На промытом водой и благоухавшем выступе я освободил от одежды свое грязное тело и ступил в крошечный бассейн, ощутив всей своей усталой кожей свежесть гонимого слабым ветром воздуха и плескавшейся воды. Она была восхитительно прохладной. Я неподвижно лежал, позволяя струиться по мне чистой воде, смывавшей дорожную грязь. Я долго лежал так, упиваясь этим наслаждением, когда по тропе медленно подошел и остановился прямо напротив источника какой-то седобородый, одетый в лохмотья человек с лицом, словно вытесанным скульптором. Оно выражало одновременно могучую силу и усталость. Он опустился на приступку, бросив взгляд на мою одежду, разложенную на солнце рядом с тропой, чтобы выгнать кишевших в ней паразитов.
Он прислушивался к новым для него звукам и, наклонившись вперед, смотрел слезящимися глазами на странное белое существо, плескавшееся в луже за завесой солнечной дымки. По-видимому, он остался доволен результатом долгого наблюдения и закрыл глаза, пробормотав, как заклинание: «Любовь исходит от Бога, она принадлежит Богу и обращена к Богу».
Я четко ощутил, как эти тихо произнесенные им слова каким-то сверхъестественным образом проникли в мой бассейн. И внезапно замер от них в неподвижности. Я всегда считал, что семиты не способны воспринимать любовь как связь между самими собой и Богом, не способны постигнуть такую связь; что это под силу разве что интеллекту Спинозы, любившему столь иррационально, и бесполо, и потусторонне, что он даже не то что не искал, а, скорее, просто не допускал взаимности. Христианство казалось мне первой верой, провозгласившей любовь в этом высшем мире, из которого пустыня и семиты (от Моисея до Зенона) ее изгнали; и христианство было гибридом, за исключением своего первого корня, по существу не семитского.

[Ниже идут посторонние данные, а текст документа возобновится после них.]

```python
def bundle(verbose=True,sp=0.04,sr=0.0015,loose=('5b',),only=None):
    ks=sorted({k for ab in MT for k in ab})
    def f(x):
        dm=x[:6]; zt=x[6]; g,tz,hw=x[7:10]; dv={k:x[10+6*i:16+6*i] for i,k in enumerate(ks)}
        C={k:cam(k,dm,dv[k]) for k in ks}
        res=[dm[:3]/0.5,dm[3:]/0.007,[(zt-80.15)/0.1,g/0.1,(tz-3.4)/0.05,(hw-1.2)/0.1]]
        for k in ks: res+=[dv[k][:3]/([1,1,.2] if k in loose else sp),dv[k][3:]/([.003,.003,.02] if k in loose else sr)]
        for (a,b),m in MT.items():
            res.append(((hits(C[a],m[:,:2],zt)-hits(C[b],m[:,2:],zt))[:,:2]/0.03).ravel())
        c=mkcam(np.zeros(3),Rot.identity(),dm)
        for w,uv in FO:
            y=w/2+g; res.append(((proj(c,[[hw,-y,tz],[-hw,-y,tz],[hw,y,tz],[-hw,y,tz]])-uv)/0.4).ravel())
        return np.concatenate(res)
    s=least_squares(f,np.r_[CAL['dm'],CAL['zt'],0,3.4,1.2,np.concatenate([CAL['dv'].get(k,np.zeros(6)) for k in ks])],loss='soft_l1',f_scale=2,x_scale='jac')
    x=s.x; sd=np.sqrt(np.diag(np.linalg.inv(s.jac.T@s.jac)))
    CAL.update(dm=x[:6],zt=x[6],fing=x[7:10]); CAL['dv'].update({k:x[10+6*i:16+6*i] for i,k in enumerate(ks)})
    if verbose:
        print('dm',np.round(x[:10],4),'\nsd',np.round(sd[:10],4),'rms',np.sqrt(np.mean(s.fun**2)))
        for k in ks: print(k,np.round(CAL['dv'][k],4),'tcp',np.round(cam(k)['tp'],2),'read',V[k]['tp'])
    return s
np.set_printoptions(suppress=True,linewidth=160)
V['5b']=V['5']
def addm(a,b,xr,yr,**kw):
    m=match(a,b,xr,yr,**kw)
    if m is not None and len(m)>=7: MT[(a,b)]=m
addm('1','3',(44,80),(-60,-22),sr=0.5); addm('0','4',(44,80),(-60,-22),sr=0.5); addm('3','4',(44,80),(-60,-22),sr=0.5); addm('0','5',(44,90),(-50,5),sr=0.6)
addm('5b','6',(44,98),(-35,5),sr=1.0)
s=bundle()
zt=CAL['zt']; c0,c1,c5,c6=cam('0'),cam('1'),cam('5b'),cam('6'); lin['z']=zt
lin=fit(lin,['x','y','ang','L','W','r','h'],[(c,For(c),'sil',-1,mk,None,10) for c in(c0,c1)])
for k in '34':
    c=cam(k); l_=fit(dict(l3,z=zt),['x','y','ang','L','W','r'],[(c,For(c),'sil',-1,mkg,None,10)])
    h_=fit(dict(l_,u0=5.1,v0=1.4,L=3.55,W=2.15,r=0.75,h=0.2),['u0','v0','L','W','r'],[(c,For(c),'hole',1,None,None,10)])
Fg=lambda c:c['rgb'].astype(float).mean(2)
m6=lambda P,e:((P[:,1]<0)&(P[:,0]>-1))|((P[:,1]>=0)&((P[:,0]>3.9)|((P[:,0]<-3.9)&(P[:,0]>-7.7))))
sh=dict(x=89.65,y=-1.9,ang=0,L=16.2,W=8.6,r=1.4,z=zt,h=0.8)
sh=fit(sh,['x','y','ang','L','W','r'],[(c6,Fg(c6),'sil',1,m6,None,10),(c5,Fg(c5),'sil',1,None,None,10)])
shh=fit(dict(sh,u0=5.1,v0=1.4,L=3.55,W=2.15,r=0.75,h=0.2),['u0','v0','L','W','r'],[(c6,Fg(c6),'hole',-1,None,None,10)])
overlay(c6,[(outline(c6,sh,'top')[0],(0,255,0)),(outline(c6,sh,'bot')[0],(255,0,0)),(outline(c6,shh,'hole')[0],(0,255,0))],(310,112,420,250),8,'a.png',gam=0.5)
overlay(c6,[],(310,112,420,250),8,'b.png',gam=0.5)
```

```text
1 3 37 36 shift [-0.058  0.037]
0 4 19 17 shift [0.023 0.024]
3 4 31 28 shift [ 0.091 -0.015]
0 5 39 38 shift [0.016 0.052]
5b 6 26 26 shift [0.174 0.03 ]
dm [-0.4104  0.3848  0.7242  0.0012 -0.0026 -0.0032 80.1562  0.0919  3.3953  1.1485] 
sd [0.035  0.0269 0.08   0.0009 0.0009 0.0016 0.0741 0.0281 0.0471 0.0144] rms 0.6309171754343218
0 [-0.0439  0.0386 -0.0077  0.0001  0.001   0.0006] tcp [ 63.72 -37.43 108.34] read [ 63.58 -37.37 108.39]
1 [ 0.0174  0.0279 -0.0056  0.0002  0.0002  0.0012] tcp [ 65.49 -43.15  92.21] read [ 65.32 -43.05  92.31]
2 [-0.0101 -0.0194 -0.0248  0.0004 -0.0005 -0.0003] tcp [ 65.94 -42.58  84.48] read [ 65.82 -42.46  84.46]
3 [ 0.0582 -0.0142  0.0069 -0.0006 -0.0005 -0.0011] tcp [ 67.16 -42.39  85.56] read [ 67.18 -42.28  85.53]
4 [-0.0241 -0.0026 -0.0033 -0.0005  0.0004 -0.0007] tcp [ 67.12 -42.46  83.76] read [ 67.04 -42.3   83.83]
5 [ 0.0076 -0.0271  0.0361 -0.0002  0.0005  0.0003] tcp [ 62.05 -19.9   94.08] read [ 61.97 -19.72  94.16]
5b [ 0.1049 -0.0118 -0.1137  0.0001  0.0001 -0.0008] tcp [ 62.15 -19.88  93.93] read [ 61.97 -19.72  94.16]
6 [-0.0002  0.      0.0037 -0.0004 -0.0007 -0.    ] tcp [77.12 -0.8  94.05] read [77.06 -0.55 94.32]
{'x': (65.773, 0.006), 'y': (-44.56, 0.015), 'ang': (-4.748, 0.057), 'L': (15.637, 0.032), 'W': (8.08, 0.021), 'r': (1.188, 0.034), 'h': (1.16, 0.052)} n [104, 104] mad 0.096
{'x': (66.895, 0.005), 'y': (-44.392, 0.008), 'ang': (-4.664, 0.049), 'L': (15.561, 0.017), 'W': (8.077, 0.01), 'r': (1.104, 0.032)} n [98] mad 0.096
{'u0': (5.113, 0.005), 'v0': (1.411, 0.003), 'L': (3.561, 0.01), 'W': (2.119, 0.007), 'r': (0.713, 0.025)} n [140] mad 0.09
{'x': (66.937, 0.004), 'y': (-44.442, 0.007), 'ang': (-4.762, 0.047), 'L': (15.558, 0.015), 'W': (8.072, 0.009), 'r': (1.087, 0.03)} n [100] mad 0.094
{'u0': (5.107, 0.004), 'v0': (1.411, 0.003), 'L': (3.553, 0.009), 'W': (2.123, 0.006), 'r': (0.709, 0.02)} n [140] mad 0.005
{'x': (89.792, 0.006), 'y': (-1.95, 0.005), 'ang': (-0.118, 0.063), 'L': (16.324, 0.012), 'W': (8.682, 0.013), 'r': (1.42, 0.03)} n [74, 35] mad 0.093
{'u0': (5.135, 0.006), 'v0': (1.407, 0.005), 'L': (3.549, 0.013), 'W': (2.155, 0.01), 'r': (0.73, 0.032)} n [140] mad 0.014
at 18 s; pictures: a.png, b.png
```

Его зарождение в Галилее уберегло его от того, чтобы стать просто еще одним из бесчисленных откровений семитов. Галилея была не семитской провинцией, а сирийской, контакт с которой был почти греховным для истинного еврея. Подобно Уайтчепелу для Лондона, она была чужда Иерусалиму. Христос по собственному выбору осуществлял свое пастырство в атмосфере интеллектуальной свободы, не среди грязных лачуг какой-нибудь сирийской деревни, а на блестящих улицах, среди форумов и домов с колоннами и с ваннами в стиле рококо, продуктов интенсивной, хотя и весьма экзотической, провинциальной и продажной греческой цивилизации.
Народом этой колонии чужаков были не греки (по крайней мере, не в большинстве), а разного рода левантинцы, слепо подражавшие греческой культуре и в отместку культивировавшие не правильный банальный эллинизм измученной родины, а тропическое плодородие идеи, где ритмичное равновесие греческого искусства и греческой идеальности расцветало в новых формах, нашпигованных страстными красками Востока.
Опрометчивые поэты, заикаясь читавшие в восторженном возбуждении свои стихи, были зеркалом чувственности и лишенного иллюзий фатализма, впадая в беспорядочную похоть своей эпохи и города; из их приземленности аскетическая семитская религиозность, возможно, переняла резкий привкус гуманности и реальной любви, ставших отличием симфонии Христа, и подвигла его к завоеванию сердец Европы с таким успехом, какого ни ислам, ни иудаизм достигнуть не смогли.
А потом христианству повезло с более поздними гениальными архитекторами, и в своем шествии через века и страны оно преобразилось несравненно глубже, нежели неизменное еврейство, из абстракции александрийского начетничества в латинскую прозу для европейского материка, причем самым последним и самым ужасным из всех этапов этого преобразования был момент, когда оно становилось тевтонским, на основе формального синтеза подстраиваясь к нашему холодному несговорчивому северу.
Пресвитерианские убеждения были так далеки от ортодоксальной веры в ее первом или втором варианте, что в предвоенное время мы были способны засылать миссионеров для убеждения этих более чувствительных восточных христиан в правильности нашего представления о логическом Боге.
Ислам также неизбежно изменился и предстает не одинаковым от континента к континенту. Он избежал метафизики, за исключением интроспективного мистицизма его иранских приверженцев, но в Африке он приобрел окраску фетишизма (если выразить этим отвлеченным термином разнообразные животные начала в человеке Черного континента), а в Индии ему пришлось унизиться до легальности и буквализма обращенных в него умов. Однако в Аравии он сохранил семитский характер, или, вернее, семитский характер выдержал испытание фазой ислама (как и всех религий, в которые жители городов непрерывно облачали простоту веры), выражавшего монотеизм открытых пространств, свойственное пантеизму пропускание через бесконечность и проповедуемую им повседневную полезность вездесущего семейного Бога.